Next Marketing Year
By Mike Krueger
July temperatures across the U.S. were the hottest ever, eclipsing the previous all-time highs for July set back in 1936. That heat was the “coup d’état” for U.S. corn and soybeans as the drought of 2012 got worse instead of better as the summer wore on. The result was unprecedented yield reductions for corn and soybeans in the July and August USDA estimates. The August 10th USDA production estimates slashed corn production a whopping 2.2 billion bushels and soybean production by an equally startling 358 million bushels. The projected corn yield of 123.4 bushels per acre will be the smallest since 1995. Corn ending supplies are projected to be 650 million bushels, the smallest in many years and the equivalent of “bin bottoms.” Soybean ending supplies are also forecast to be at “bin bottom” levels of just 115 million bushels.

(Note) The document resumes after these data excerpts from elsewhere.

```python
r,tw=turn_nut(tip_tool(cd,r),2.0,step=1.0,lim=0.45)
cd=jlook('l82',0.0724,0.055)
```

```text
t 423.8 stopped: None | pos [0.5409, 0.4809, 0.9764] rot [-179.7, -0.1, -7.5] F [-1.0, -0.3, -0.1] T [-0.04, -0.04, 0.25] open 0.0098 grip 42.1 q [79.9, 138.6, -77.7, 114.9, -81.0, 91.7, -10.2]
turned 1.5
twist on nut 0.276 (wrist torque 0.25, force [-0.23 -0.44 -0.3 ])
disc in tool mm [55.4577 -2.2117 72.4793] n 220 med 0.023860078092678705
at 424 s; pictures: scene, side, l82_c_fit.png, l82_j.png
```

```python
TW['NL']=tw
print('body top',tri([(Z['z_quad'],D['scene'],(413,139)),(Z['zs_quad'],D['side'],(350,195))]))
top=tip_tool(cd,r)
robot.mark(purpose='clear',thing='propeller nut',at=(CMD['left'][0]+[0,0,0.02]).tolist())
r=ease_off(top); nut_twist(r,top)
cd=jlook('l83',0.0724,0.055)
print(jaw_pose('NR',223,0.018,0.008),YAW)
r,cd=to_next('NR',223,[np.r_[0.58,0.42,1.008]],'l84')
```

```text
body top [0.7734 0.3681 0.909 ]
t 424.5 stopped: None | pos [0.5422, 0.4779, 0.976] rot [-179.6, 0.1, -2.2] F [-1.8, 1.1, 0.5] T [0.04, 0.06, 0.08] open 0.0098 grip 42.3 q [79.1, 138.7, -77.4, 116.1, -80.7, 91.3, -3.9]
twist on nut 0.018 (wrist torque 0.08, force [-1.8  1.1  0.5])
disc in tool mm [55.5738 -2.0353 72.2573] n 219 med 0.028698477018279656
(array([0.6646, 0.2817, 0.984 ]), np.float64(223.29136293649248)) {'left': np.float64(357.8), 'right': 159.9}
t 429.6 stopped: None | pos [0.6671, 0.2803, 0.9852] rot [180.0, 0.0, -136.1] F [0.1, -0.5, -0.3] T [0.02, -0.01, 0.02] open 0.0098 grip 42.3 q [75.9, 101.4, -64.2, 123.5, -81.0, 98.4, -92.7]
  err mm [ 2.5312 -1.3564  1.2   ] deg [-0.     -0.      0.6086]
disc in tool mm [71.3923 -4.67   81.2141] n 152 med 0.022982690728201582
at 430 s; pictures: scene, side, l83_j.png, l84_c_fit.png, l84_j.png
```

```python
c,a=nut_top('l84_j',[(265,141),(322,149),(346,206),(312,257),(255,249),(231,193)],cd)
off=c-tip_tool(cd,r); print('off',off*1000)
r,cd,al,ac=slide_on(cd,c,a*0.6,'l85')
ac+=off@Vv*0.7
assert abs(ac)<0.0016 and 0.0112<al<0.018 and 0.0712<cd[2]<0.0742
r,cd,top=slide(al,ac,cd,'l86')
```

The U.S. drought follows a terrible production season in South America, where soybean production in Brazil and Argentina fell far below expectations. It was the poor South American soybean crop that sponsored the first leg of the 2012 rally in commodity prices because U.S. soybean supplies were already extremely tight and demand from China continues to expand. There was simply no room for error in Northern Hemisphere crop production. Hot and dry weather also plagued the Black Sea region, with Russia’s wheat production sharply lower than expected.
The result of the world’s crop production troubles has been new alltime high prices for corn and soybeans and big price gains for every other crop, including sunflower. The U.S. and the world will be faced with an enormous job of rationing. It will take high prices over an extended period of time to accomplish the rationing process. The 2012/13 marketing year will likely redefine the meaning of “inelastic demand.” The USDA was forced to make major cuts in demand to prevent ending supply estimates from going negative. The problem is these demand cuts are on paper. It is the market’s job to transform the paper cuts into reality. No one knows for certain what price levels are necessary to accomplish this rationing.
USDA reduced the U.S. soybean crushing and export forecasts to maintain a minimum level of soybean ending supplies. A reduced crush means reduced soybean oil production, and that was reflected in the August USDA report. U.S. soybean oil ending supplies are now expected to be cut by nearly 40% down to 1.295 million pounds. World soybean oil ending supplies are projected to drop by nearly one third from the 2011/12 marketing year. This should translate into strong world vegetable oil prices, including sunflower oil.
Sunflower production in the EU and the Ukraine will be smaller than expected because of dry weather. The Northern Plains of the U.S., where most of the sunflower production is located, fared much better with the drought than the central and southern Corn Belt, and sunflower yields in this region should be average or better. USDA will not release a U.S. sunflower production estimate until October.
There will be wide-ranging implications from the U.S. drought and sharply reduced corn and soybean production coupled with a declining world wheat crop. Markets will remain very volatile, but prices should also remain at very high levels, at least until there is some certainty that soybean production in South America will rebound significantly in 2013. In fact, the soybean market is already anticipating record soybean crops in both Brazil and Argentina three to four months before those crops are even planted. It will also mean the market will again need more planted acres of every crop and strong yields to rebuild supplies.
Mike Krueger is owner of The Money Farm, a grain marketing consulting firm. While the information in this article is believed to be reliable, marketing involves risk, and the author and The Sunflower assume no liability for its use.